MOVIES

Lancha Saamraajya is a pedestrian effort

By R G Vijayasarathy
April 16, 2007 15:25 IST

Lancha Saamraajya  (The Kingdom of Corruption) starts off well as a satire with the devil of corruption taking on a crusader called Dattanna. 

Devil tells Dattanna that he will fail in his mission to eradicate corruption and end up as a loser despite putting up a good fight. But as the film progresses, you find that director Boodal Krishnamurthy wants to make one more run of the mill commercial film.

To add to the misery, you have two item songs followed by two sexy numbers. Thankfully, the dialogues written by Chaithanya Prabhu have some substance. But you need to have immense patience to sit through the film.

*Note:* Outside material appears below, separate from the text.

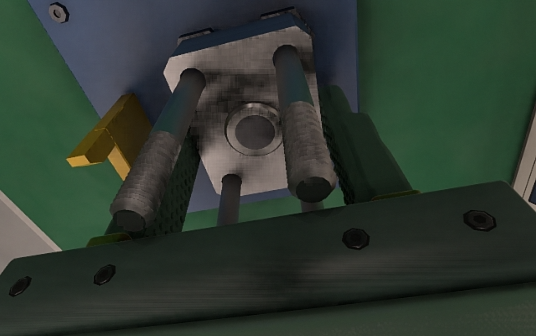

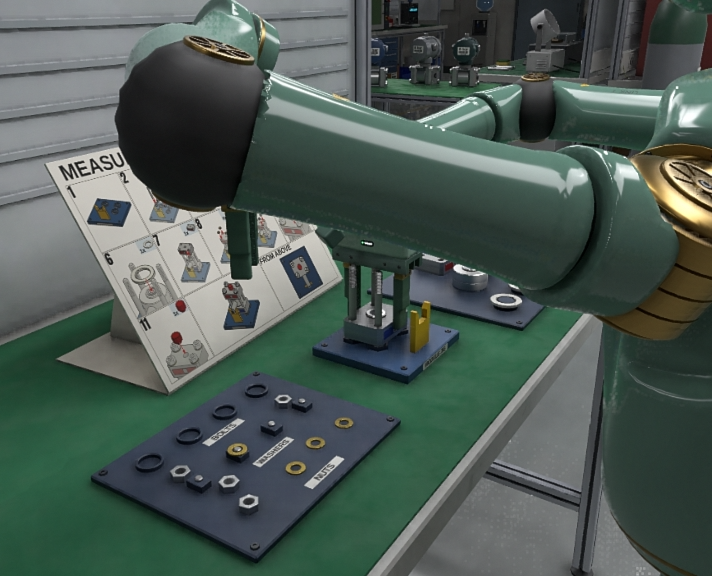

Lancha Saamraajya is a collage of several incidents. In a sense it runs like a teleserial with many stories running in different tracks. There is no continuity as every story ends in a sequence except for the one involving the Chief Minister -- a lustful sadist who kills an actress after she refuses to succumb to his demands.

It seems Boodal Krishnamurthy is in a time warp and has followed the narrative style of the sixties and the seventies. This may be one reason why the narration looks highly dramatic. Perhaps to justify the dramatic narrative style, he has selected only theatre artists for the leading roles. 

Master Hirannaiah tries to be as natural as he could in the film. Umashri is also stylised. Both Simha and Umashri have given good performances.

Meanwhile, veterans like Keerthi, Shivakumar, Aravind and even the reliable Ramesh Bhat have overacted in the film.
Camera work by Basavaraju and music by Raju Upendrakumar, son of the late Upendra Kumar is good. 

On the whole, a very pedestrian effort.